20 avril 2020.- Ciel maussade (20°C). Godard est sur Instagram. L'art de faire durer un Havane, un petit gilet vert, des fulgurances, de l'émotion surtout. 

21 avril 2020.- Chape nuageuse grisâtre, rien de joyeux (19°C). Tendant un modeste pourboire dans la direction de Mamadou, livreur Uber Eats souriant et diablement efficace, je me souviens de ces quelques lignes de l'ami Ramuz : « Il ne suffit pas de donner ce qu’on a ; il faut encore donner ce qu’on est. Plus exactement, on ne donne vraiment que ce qu’on est ; on ne donne rien tant qu’on ne se donne pas soi-même.
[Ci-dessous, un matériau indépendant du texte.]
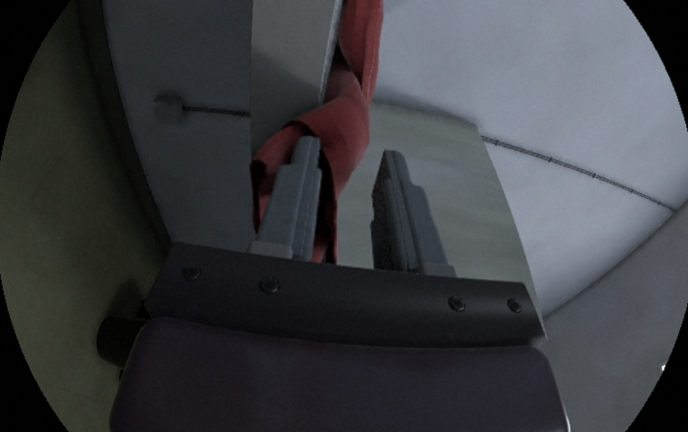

On ne donne vraiment quelque chose en donnant de l’argent que quand on le donne par amour. L’argent, c’est ce qu’on a ; l’amour, c’est ce qu’on est. La société tout entière est basée sur le système des échanges et croit volontiers qu’elle serait parfaite le jour où elle réussirait à assurer leur parfaite équité ; elle oublie que le cœur n’est sensible qu’au don. Dès qu’on met un peu de soi dans son travail, c’est un don de soi qu’on fait, et que l’argent à lui seul ne paie pas. Penser, par exemple, à la fameuse "question des pourboires". C’est de l’argent encore sans doute, mais avec quelque chose autour. » Ce sera tout pour aujourd'hui. 

22 avril 2020.- Soleil (24°C). Lu À quoi tu penses, une mince plaquette du toujours impeccable Thomas (Henri). Ce n'est pas foncièrement primesautier, mais souvent beau voyez-vous : « Ici les morts et les vivants/Sont presque sur le même plan/Les morts sont à l’abri du vent/ Qui courbe vers eux les vivants. (Le cimetière de l’île). ». Dans l'élan je picore dans les Remarques de Ramuz. Que de merveilles ! Ramuz, Cingia, Walser… Décidément vive la Suisse ! 

23 avril 2020.- Ciel très changeant, les averses nous tournent autour, mais elles ne viennent pas (23°C). N'ayant pas eu le moindre contact physique depuis bientôt deux mois je ne crains pas d'affirmer que le fait d'être touché, ne serait-ce qu'un petit peu, est une nécessité impérieuse pour l'homme.
Voilà j'en suis là.

25 avril 2020.- Orages (23°C). Les temps de confinements avancent cahin-caha, je suis plein de maussaderie, c'est ainsi. Remarques de Ramuz, souvent magnifique, parfois génial : « Il y a trois degrés de solitude. Il y a d’abord la solitude de fait, tout occasionnelle et momentanée ; et elle ne compte pas, à vrai dire, bien qu’elle soit déjà insupportable à beaucoup d’hommes. Les hasards d’un voyage vous ont fait échouer dans une ville où vous ne connaissez personne, par exemple, mais le même voyage vous en arrachera demain. C’est la solitude du premier degré, dont la cause est extérieure. Celle du second degré a déjà plus d’importance, parce que sa cause est en nous. C’est celle où met le caractère, celle à laquelle certains d’entre les hommes se trouvent peu à peu réduits par les réactions mêmes de leur sensibilité : ainsi beaucoup de misanthropes, de faux bourrus et de gens dits sauvages, parce qu’ils ont l’air de fuir la compagnie de leur prochain, mais cette compagnie en même temps leur fait besoin : c’est-à-dire qu’ils ont été vers leurs semblables et que l’accueil qu’ils en ont reçu les a blessés. La solitude est pour eux un refuge et un refuge obligatoire. Pourtant cette solitude-là ne compte pas vraiment encore, n’étant pas sans remède. Elle n’est que sociale et n’empêche pas toute relation avec les êtres et les choses ; non seulement elle ne supprime pas les amitiés, mais le plus souvent elle les renforce et les multiplie ; elle ne supprime pas l’amour qu’elle contribue au contraire à faire briller avec plus d’éclat quand il se déclare. La vraie solitude, et c’est son troisième degré, est la solitude métaphysique. Elle est, à le bien prendre, la seule solitude véritable. ». Acquis les deux volumes du Journal Inutile de Morand. Picoré dedans, comme je m'y attendais c'est très acrimonieux. Fini les Lettres de Château de Déon, pas mal.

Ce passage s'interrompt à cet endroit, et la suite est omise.